If you build it, will they come?

Transit-oriented-development relies on circular reasoning. Development will be attracted because of the transit line, and users will use it because that is why they located there. But the southeast leg of the Red Line has already been developed in an almost totally auto-oriented manner.

The new First Mariner tower in Canton and Morgan Stanley building in Fells Point have been built with large surface parking lots. These parking lots are presumed to be future development sites, but once users are oriented to their cars, history tells us they will not move over to transit. Other new buildings may look transit-oriented, but that is only because designers have become more adept at hiding their massive parking garages. Occupants may someday switch to 50 mpg hybrid cars in response to $5 gas, but transit would require an implausibly sudden lifestyle change which the isolation of the Red Line would not facilitate.

Back in the Day

Transit planning was not always done this way. Back in the mid 1970s, the ridership for the original eight-mile subway line to Reisterstown Plaza was built on what the MTA thought it would carry in its very first year – 83,000 riders per day – which was based on its access to the transportation system as a whole. The major ridership components were thus feeder bus access ( largely fulfilled by the major bus hubs at Mondawmin and other stations)  along with large parking lots that would attract patrons from a large surrounding area and “kiss and ride” access from spouses driving each other to the station. This lifestyle never caught on.
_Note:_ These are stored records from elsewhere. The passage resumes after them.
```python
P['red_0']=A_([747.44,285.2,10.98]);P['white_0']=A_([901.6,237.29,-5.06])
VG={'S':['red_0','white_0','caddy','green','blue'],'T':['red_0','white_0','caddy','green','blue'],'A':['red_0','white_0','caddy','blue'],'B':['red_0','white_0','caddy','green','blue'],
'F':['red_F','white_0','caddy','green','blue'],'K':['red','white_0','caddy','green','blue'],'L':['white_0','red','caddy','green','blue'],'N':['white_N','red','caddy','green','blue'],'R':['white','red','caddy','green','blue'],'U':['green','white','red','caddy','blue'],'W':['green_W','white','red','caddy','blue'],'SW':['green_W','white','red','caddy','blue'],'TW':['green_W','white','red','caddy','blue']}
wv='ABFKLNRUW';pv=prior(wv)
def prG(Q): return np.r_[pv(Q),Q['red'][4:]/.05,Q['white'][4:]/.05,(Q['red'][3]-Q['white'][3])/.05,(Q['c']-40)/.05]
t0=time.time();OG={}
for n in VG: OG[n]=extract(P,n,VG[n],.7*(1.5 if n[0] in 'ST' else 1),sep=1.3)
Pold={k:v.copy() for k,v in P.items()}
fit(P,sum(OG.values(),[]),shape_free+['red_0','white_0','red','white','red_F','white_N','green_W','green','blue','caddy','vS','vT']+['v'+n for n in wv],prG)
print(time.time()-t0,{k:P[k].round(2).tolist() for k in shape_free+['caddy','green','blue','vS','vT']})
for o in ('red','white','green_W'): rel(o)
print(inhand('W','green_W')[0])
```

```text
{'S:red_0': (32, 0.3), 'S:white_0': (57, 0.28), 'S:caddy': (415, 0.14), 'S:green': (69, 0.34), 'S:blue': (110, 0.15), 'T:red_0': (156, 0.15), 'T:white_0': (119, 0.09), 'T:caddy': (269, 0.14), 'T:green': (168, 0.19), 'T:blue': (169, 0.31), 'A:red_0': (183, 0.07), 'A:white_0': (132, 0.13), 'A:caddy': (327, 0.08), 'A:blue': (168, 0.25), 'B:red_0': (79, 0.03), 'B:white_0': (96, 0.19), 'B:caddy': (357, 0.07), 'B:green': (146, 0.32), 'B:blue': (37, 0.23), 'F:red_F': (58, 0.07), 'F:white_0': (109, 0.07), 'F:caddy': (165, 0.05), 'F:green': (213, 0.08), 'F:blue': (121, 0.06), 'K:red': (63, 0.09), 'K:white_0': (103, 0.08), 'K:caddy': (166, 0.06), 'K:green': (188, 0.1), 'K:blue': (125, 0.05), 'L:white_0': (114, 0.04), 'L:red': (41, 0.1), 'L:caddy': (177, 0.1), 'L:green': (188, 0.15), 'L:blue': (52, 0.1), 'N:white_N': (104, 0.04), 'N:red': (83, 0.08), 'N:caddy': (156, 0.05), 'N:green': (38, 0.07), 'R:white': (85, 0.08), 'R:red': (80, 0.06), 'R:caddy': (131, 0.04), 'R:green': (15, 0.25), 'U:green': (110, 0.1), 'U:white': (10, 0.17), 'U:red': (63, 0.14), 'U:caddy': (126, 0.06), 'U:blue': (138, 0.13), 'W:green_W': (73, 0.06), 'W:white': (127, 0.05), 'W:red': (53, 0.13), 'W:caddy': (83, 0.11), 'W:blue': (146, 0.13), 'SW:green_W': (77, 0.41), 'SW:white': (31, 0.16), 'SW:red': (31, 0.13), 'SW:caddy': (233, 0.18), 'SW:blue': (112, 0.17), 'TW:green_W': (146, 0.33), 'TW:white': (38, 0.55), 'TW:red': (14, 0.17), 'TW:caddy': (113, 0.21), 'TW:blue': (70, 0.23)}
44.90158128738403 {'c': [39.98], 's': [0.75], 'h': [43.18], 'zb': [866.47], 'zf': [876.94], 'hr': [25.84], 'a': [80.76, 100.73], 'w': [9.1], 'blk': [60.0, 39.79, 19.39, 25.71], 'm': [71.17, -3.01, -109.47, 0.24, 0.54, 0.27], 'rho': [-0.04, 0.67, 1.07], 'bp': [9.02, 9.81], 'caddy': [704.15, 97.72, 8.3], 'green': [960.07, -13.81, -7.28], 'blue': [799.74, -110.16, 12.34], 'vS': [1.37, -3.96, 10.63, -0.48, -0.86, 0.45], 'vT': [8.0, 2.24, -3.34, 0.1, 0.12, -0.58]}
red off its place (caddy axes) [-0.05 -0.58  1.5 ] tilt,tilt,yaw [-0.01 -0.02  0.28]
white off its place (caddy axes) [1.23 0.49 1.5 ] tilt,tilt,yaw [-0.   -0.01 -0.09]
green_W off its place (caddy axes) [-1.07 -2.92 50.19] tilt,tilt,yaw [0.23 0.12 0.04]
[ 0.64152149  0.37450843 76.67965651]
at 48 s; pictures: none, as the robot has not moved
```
Back then, future transit-oriented-development was being planned for the large parking lots, but it was not relied upon for the ridership numbers. The line was promised to be cost-effective as soon as it opened and not off in some vaguely promised era, twenty years in the future. That proved to be prudent, as transit-oriented-development has still not materialized. At Mondawmin, a brand new supermarket and Target big box store still totally turn their backs to the transit station. At State Center, a grandiose new plan is still on the drawing board, and activity on Howard Street has been in reverse mode for the past thirty years.

So the MTA promised 83,000 riders a day for its first eight-mile line in its first year, and another 16,000 riders upon completion of a short extension to Milford Mill and Old Court (for a total of about 100,000). But three decades later, the ridership currently still hovers around 47,000, even after the completion of additional extensions to Owings Mills and Hopkins Hospital, as well as a light rail system that it almost but not quite connects with.

Learning from the MTA’s Mistakes

The biggest mistake made by the MTA, then and now, is not planning transit lines that are integrated into the system as a whole.

The fatal flaw of the existing subway is that it has no feeder terminal on its east end. At its Hopkins Hospital terminus, a feeder hub was originally planned and was the basis of the justification for the ridership numbers that got federal approval, but then it was scrapped, and there has been virtually no coordination between the Metro and bus systems ever since. So the #5 bus line must chug along a parallel route to the Metro from Hopkins Hospital to Mondawmin along surface streets that can take up to 50 minutes — meanwhile the subway can do it in 12 minutes. Overall, the MTA’s rail system has taken very few buses off our surface streets.

So the MTA has largely given up on integration, in favor of promises of future development. They want to build a Red Line that hugs the waterfront and stays two blocks from the existing subway instead of tying the system together, and they want to rely on new possible transit-oriented-development in an area that is already close to its full auto-oriented build-out, instead of trying to fix their dysfunctional system to attract riders. Transit-oriented-development needs a true transit system.